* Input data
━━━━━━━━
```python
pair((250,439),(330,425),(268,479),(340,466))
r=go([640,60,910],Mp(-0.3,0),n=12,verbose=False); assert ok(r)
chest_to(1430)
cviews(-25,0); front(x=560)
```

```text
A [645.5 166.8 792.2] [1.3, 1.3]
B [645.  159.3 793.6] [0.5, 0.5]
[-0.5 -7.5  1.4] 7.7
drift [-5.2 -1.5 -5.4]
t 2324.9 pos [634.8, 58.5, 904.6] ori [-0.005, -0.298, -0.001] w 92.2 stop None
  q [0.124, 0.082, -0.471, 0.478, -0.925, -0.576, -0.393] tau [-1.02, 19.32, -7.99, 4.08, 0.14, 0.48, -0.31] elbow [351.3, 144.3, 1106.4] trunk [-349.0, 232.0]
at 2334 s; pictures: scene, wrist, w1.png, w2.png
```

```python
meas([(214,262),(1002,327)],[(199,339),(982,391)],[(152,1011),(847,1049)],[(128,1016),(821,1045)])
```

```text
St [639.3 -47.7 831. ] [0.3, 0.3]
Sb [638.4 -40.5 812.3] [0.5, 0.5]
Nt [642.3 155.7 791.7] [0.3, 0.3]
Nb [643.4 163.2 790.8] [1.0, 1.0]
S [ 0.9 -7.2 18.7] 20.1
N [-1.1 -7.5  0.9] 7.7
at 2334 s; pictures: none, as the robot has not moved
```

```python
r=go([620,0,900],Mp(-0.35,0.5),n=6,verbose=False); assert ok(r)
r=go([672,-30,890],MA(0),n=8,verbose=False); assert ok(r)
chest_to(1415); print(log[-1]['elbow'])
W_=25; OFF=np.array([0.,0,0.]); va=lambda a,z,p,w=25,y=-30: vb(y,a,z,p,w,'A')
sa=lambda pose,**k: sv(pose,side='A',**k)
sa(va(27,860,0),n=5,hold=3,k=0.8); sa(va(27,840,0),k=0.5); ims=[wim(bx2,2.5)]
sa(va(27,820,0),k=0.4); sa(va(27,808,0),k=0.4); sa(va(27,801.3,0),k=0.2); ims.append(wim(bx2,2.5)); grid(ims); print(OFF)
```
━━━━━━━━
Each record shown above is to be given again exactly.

```python
pair((250,439),(330,425),(268,479),(340,466))
r=go([640,60,910],Mp(-0.3,0),n=12,verbose=False); assert ok(r)
chest_to(1430)
cviews(-25,0); front(x=560)
```

```text
A [645.5 166.8 792.2] [1.3, 1.3]
B [645.  159.3 793.6] [0.5, 0.5]
[-0.5 -7.5  1.4] 7.7
drift [-5.2 -1.5 -5.4]
t 2324.9 pos [634.8, 58.5, 904.6] ori [-0.005, -0.298, -0.001] w 92.2 stop None
  q [0.124, 0.082, -0.471, 0.478, -0.925, -0.576, -0.393] tau [-1.02, 19.32, -7.99, 4.08, 0.14, 0.48, -0.31] elbow [351.3, 144.3, 1106.4] trunk [-349.0, 232.0]
at 2334 s; pictures: scene, wrist, w1.png, w2.png
```

```python
meas([(214,262),(1002,327)],[(199,339),(982,391)],[(152,1011),(847,1049)],[(128,1016),(821,1045)])
```

```text
St [639.3 -47.7 831. ] [0.3, 0.3]
Sb [638.4 -40.5 812.3] [0.5, 0.5]
Nt [642.3 155.7 791.7] [0.3, 0.3]
Nb [643.4 163.2 790.8] [1.0, 1.0]
S [ 0.9 -7.2 18.7] 20.1
N [-1.1 -7.5  0.9] 7.7
at 2334 s; pictures: none, as the robot has not moved
```

```python
r=go([620,0,900],Mp(-0.35,0.5),n=6,verbose=False); assert ok(r)
r=go([672,-30,890],MA(0),n=8,verbose=False); assert ok(r)
chest_to(1415); print(log[-1]['elbow'])
W_=25; OFF=np.array([0.,0,0.]); va=lambda a,z,p,w=25,y=-30: vb(y,a,z,p,w,'A')
sa=lambda pose,**k: sv(pose,side='A',**k)
sa(va(27,860,0),n=5,hold=3,k=0.8); sa(va(27,840,0),k=0.5); ims=[wim(bx2,2.5)]
sa(va(27,820,0),k=0.4); sa(va(27,808,0),k=0.4); sa(va(27,801.3,0),k=0.2); ims.append(wim(bx2,2.5)); grid(ims); print(OFF)
```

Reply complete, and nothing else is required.